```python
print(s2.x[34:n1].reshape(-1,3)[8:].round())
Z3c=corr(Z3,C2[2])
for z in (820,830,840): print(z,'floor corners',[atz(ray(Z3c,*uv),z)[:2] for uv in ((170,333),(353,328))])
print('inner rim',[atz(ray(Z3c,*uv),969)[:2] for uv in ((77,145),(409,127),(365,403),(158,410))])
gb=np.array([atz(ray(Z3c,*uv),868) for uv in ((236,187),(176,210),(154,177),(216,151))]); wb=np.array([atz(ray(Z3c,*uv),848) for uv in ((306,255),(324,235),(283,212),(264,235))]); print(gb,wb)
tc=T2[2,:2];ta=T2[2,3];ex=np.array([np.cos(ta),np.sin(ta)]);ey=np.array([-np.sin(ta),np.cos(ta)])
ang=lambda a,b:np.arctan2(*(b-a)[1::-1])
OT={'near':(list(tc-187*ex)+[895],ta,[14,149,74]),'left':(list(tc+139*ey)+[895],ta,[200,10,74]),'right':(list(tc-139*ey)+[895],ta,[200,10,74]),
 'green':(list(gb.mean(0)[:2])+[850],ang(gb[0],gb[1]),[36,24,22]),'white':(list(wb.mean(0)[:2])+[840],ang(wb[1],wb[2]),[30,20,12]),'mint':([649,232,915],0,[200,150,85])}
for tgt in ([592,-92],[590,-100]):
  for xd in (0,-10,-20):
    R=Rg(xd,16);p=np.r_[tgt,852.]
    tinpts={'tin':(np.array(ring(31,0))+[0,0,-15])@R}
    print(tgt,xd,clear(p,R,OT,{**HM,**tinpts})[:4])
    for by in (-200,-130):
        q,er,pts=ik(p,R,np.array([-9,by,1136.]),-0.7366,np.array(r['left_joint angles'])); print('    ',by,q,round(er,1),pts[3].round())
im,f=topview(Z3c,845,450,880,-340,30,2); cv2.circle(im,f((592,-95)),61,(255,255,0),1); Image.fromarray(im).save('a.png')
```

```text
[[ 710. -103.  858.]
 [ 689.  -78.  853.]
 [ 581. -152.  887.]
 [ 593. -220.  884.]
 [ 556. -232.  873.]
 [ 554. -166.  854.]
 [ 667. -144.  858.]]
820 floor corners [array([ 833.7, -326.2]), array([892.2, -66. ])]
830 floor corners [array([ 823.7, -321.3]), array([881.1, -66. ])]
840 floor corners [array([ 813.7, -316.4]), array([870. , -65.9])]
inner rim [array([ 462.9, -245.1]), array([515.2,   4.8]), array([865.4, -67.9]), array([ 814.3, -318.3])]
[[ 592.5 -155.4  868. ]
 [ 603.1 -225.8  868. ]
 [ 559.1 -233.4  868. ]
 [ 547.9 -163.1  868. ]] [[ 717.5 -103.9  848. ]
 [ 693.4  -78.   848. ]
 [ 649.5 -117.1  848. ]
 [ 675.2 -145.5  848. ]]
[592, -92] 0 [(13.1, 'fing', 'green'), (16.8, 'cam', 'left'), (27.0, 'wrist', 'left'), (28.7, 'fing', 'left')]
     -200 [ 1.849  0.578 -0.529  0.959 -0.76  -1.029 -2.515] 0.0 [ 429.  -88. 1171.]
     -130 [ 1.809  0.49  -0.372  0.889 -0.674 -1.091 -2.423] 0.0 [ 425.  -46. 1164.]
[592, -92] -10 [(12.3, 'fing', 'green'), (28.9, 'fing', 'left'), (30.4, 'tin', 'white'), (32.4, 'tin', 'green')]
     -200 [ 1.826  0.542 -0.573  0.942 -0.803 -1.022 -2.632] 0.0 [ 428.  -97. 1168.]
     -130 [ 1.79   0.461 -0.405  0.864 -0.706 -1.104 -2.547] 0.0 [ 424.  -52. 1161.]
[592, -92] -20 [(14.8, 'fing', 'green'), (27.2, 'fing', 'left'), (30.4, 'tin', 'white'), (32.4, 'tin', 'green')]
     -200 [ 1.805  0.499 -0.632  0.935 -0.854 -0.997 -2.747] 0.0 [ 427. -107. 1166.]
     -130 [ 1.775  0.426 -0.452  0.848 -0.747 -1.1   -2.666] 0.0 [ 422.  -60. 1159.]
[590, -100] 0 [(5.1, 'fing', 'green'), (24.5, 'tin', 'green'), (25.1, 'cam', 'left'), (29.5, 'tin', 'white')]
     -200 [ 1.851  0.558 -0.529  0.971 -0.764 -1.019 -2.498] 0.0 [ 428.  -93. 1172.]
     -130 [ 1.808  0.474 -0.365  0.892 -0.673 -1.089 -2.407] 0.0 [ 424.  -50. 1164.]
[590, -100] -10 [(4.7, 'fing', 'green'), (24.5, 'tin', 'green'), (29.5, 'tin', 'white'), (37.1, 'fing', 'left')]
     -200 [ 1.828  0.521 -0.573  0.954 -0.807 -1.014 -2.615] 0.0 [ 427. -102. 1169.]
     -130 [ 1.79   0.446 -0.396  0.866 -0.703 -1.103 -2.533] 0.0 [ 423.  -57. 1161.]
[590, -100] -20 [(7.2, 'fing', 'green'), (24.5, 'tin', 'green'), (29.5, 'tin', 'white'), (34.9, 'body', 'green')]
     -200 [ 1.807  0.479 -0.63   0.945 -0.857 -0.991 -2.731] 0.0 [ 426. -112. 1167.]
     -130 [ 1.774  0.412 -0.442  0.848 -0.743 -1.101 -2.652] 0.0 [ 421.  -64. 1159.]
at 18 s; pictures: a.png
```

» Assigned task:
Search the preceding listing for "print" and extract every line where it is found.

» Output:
print(s2.x[34:n1].reshape(-1,3)[8:].round())
for z in (820,830,840): print(z,'floor corners',[atz(ray(Z3c,*uv),z)[:2] for uv in ((170,333),(353,328))])
print('inner rim',[atz(ray(Z3c,*uv),969)[:2] for uv in ((77,145),(409,127),(365,403),(158,410))])
gb=np.array([atz(ray(Z3c,*uv),868) for uv in ((236,187),(176,210),(154,177),(216,151))]); wb=np.array([atz(ray(Z3c,*uv),848) for uv in ((306,255),(324,235),(283,212),(264,235))]); print(gb,wb)
    print(tgt,xd,clear(p,R,OT,{**HM,**tinpts})[:4])
        q,er,pts=ik(p,R,np.array([-9,by,1136.]),-0.7366,np.array(r['left_joint angles'])); print('    ',by,q,round(er,1),pts[3].round())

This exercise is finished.